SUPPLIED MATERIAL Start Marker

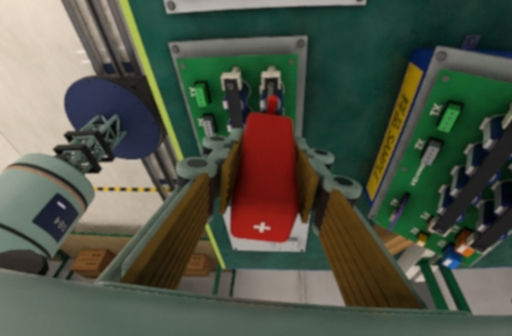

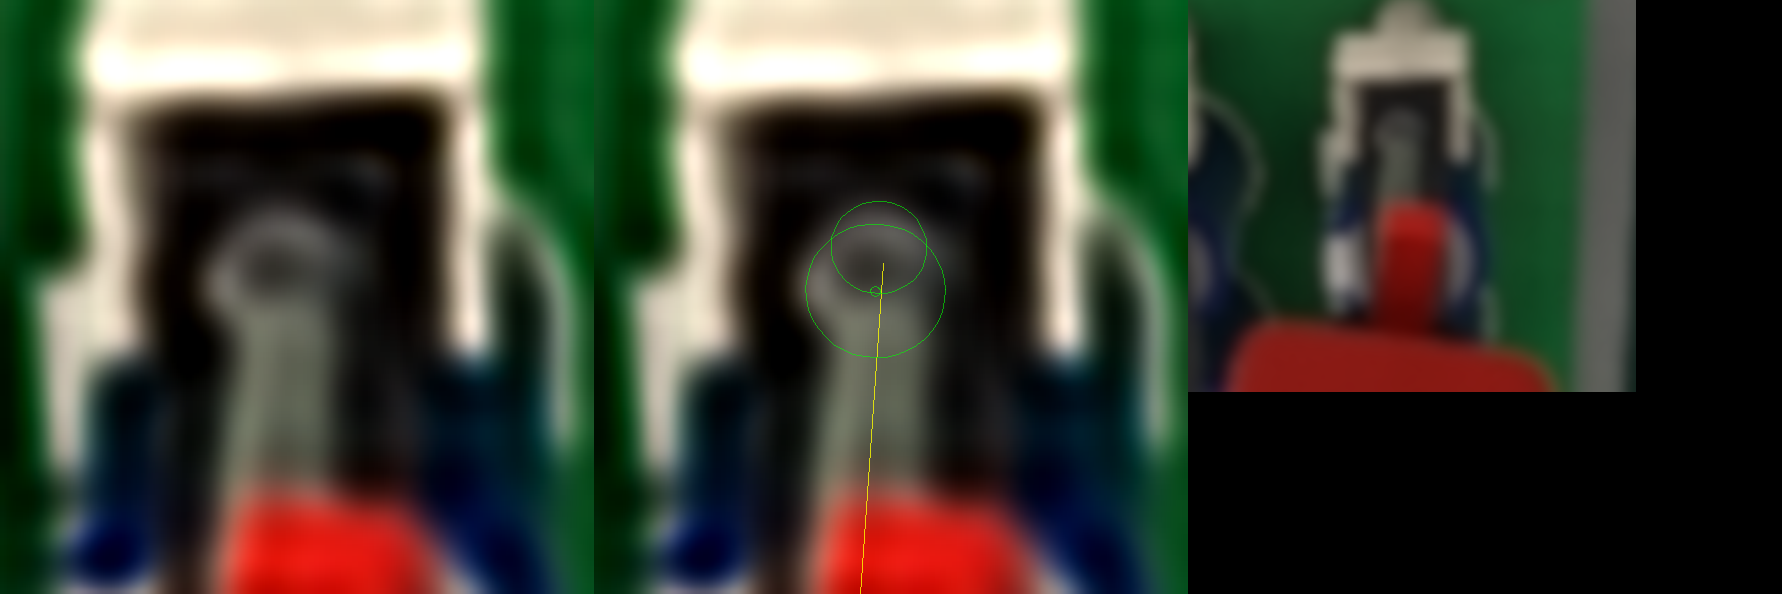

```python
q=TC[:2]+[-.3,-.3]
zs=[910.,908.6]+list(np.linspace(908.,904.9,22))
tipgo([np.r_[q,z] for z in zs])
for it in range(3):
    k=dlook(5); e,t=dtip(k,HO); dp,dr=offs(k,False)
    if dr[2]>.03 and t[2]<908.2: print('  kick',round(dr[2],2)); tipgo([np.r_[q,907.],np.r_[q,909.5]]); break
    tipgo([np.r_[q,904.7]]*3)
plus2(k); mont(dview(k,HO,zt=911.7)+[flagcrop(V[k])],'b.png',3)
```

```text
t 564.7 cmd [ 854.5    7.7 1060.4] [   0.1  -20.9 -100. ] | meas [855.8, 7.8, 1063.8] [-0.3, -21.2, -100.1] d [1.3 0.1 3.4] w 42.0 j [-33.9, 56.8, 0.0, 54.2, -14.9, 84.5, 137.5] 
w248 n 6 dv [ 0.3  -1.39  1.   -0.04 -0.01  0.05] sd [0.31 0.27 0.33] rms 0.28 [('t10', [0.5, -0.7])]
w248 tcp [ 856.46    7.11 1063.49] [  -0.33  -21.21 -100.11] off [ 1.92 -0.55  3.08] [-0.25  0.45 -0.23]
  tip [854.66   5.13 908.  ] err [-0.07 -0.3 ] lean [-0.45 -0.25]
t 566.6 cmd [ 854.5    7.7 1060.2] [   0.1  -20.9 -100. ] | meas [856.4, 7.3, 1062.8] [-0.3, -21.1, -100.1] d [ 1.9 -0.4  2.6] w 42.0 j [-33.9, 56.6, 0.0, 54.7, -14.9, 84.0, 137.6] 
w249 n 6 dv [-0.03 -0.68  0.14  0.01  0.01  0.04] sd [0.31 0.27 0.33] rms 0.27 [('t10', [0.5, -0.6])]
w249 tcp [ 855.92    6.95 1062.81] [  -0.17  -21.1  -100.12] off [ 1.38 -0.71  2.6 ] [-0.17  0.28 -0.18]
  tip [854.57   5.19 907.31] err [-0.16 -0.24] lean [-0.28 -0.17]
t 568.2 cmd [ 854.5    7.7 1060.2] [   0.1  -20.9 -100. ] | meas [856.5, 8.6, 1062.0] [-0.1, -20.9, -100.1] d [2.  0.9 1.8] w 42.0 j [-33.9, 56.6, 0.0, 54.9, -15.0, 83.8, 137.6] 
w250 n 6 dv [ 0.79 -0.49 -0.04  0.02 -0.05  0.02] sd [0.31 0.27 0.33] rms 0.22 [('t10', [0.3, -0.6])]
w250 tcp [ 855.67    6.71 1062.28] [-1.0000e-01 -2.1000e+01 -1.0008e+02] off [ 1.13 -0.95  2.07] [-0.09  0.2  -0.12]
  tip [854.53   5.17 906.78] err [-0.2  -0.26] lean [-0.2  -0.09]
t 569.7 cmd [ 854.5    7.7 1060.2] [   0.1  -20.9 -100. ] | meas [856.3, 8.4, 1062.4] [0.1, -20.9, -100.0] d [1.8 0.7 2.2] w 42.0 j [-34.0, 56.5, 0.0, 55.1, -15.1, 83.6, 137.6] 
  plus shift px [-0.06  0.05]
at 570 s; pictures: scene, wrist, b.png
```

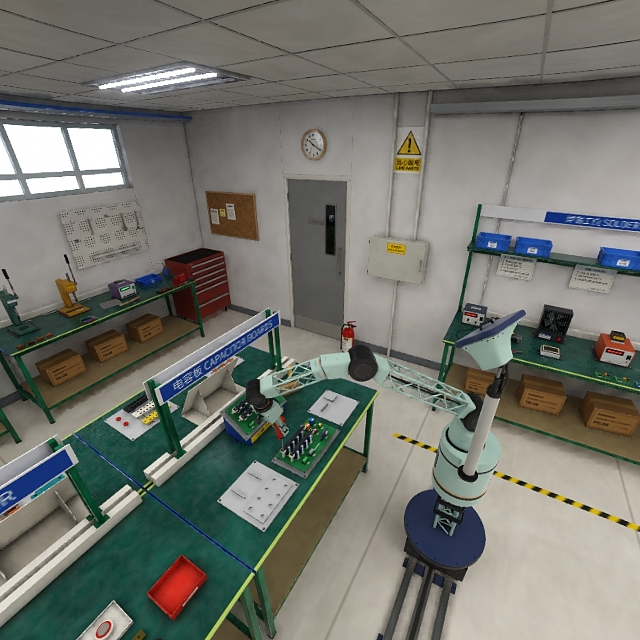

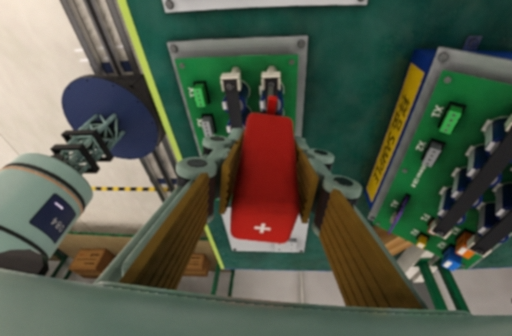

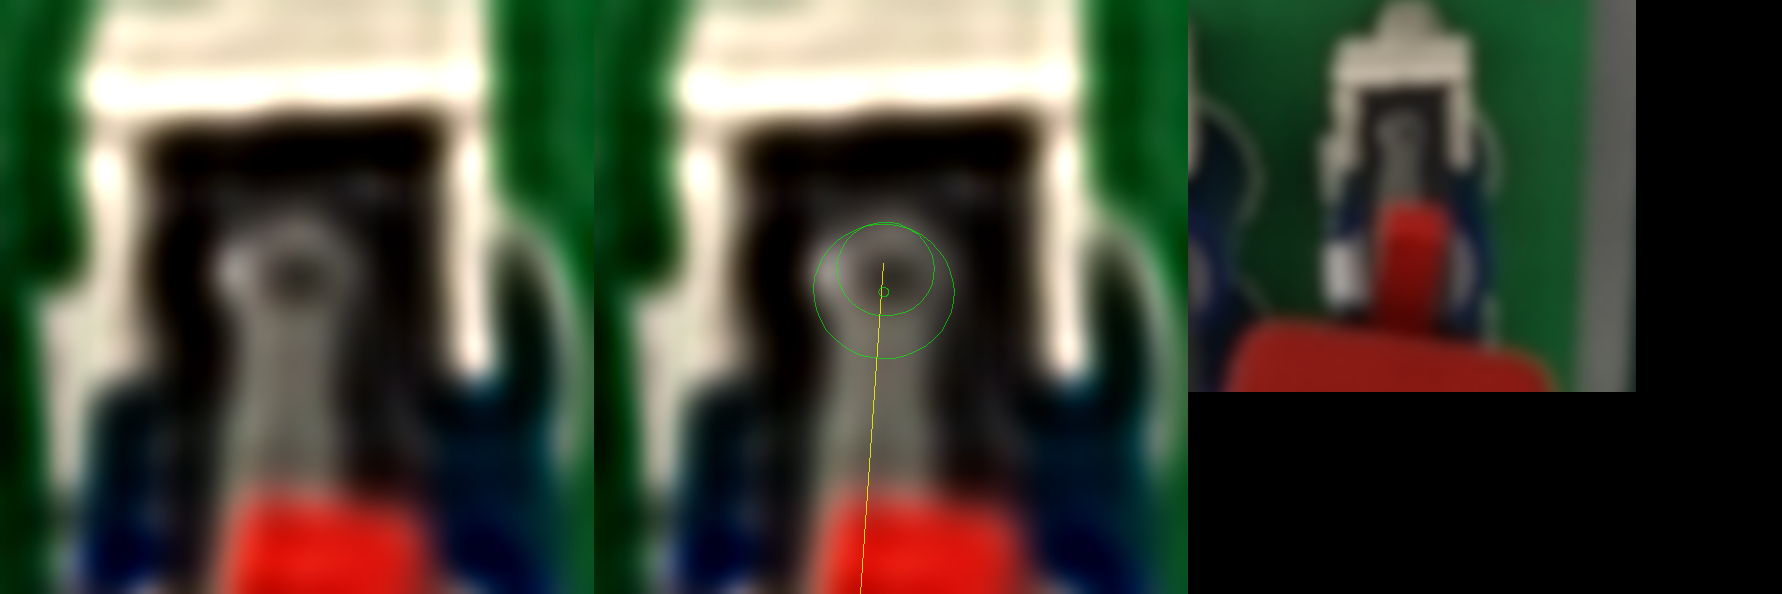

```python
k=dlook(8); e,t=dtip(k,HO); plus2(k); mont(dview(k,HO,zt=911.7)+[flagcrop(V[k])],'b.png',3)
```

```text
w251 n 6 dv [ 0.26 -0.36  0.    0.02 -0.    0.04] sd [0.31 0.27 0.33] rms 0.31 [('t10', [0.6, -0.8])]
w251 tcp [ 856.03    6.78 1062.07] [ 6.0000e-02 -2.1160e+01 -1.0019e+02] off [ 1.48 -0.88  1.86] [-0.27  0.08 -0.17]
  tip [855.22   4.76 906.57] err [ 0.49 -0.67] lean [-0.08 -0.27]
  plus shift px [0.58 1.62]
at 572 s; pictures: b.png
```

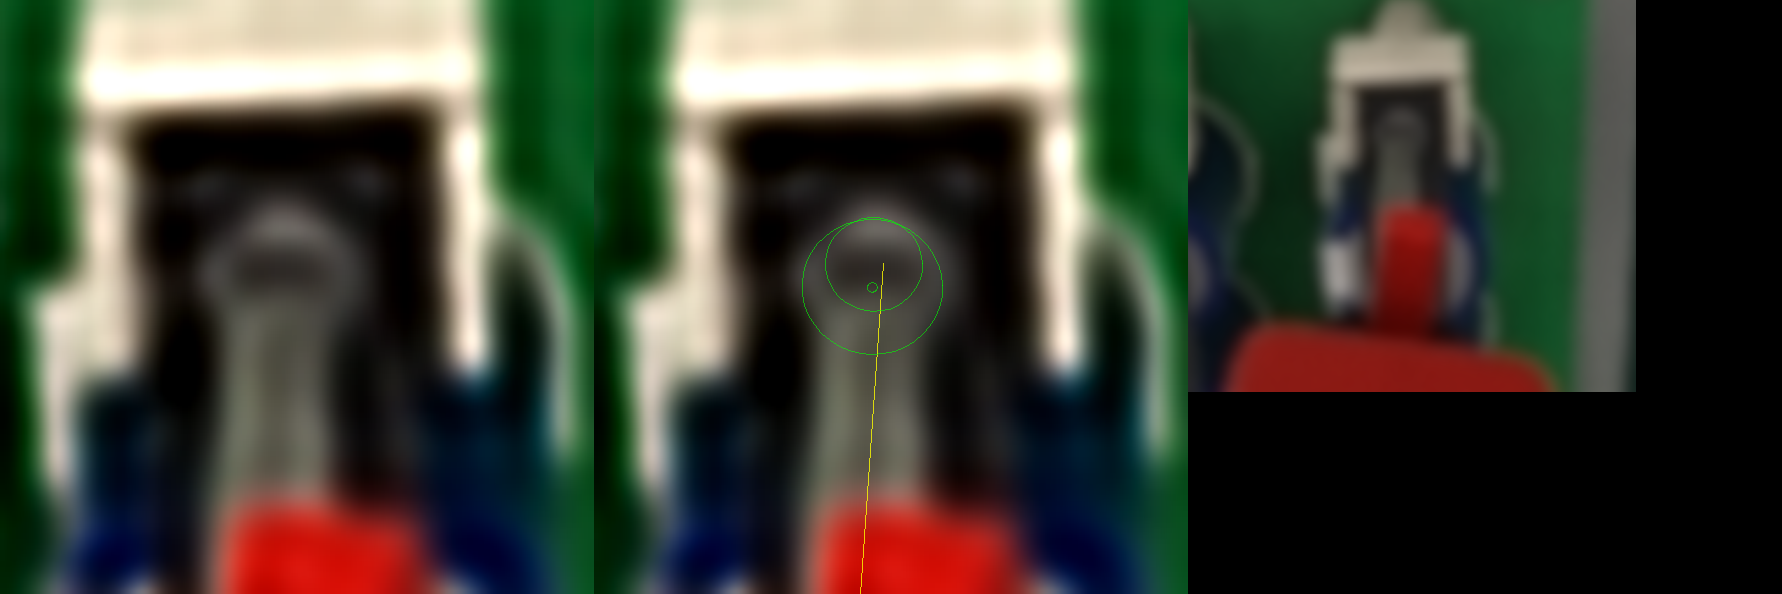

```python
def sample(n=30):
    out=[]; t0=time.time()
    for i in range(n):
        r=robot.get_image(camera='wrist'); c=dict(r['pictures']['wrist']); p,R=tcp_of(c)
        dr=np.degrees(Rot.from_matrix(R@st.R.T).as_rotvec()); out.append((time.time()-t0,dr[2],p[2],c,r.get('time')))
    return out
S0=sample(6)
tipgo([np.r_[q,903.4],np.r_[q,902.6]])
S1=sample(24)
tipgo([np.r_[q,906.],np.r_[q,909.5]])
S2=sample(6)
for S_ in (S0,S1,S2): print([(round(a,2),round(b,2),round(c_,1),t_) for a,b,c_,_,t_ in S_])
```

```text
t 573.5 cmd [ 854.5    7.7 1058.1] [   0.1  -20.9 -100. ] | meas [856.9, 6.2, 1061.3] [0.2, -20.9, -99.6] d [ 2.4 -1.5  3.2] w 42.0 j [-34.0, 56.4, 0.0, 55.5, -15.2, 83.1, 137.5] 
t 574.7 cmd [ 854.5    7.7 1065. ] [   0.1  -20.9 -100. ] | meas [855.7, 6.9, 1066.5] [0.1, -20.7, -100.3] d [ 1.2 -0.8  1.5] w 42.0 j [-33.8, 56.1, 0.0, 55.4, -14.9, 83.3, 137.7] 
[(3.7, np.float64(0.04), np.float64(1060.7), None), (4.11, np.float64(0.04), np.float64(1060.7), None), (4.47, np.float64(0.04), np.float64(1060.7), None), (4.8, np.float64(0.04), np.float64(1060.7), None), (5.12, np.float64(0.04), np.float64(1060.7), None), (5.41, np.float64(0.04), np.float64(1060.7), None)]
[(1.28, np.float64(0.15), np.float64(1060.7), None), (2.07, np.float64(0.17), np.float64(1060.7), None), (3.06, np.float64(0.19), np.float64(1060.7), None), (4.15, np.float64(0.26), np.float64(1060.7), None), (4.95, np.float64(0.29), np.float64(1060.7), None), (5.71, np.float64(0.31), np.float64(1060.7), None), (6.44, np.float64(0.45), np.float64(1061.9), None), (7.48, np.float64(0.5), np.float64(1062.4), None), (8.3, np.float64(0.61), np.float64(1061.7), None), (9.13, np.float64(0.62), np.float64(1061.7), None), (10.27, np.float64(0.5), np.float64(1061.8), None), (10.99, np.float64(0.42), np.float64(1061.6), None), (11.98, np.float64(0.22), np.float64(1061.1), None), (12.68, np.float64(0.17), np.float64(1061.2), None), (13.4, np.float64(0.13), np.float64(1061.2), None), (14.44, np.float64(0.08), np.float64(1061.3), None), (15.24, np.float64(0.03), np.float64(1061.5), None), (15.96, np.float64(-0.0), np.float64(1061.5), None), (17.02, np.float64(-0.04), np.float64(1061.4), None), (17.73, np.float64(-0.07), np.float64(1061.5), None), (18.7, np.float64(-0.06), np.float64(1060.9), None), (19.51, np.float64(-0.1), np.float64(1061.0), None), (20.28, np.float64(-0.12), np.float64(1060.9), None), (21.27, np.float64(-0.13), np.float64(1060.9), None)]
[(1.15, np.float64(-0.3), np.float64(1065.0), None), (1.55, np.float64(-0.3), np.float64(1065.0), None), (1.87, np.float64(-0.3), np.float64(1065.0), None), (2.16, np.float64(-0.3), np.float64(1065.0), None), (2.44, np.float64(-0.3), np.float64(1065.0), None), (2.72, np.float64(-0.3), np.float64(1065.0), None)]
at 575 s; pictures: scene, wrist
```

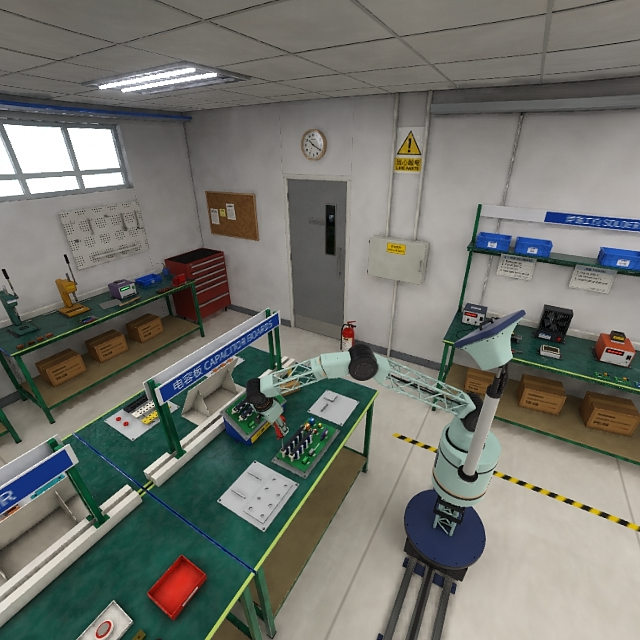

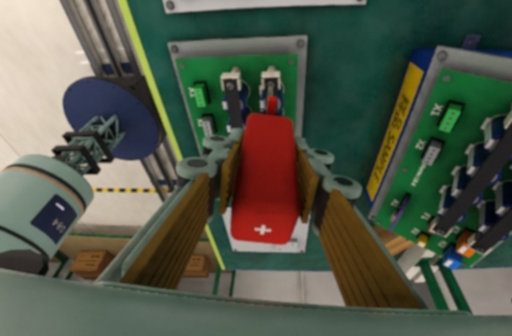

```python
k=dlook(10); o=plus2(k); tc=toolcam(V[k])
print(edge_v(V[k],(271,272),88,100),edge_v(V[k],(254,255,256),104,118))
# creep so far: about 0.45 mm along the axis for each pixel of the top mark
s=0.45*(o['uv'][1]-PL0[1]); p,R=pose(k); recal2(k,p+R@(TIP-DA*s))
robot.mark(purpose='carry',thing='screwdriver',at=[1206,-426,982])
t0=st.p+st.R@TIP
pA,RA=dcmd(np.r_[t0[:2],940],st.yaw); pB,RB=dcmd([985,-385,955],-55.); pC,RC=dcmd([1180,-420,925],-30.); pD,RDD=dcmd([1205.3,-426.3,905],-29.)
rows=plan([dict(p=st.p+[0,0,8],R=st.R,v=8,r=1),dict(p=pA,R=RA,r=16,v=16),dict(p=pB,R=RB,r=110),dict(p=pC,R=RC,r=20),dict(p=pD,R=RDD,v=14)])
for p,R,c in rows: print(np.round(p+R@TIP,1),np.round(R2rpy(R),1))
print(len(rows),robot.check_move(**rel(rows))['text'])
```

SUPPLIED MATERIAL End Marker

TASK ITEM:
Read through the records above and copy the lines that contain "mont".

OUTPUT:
plus2(k); mont(dview(k,HO,zt=911.7)+[flagcrop(V[k])],'b.png',3)
k=dlook(8); e,t=dtip(k,HO); plus2(k); mont(dview(k,HO,zt=911.7)+[flagcrop(V[k])],'b.png',3)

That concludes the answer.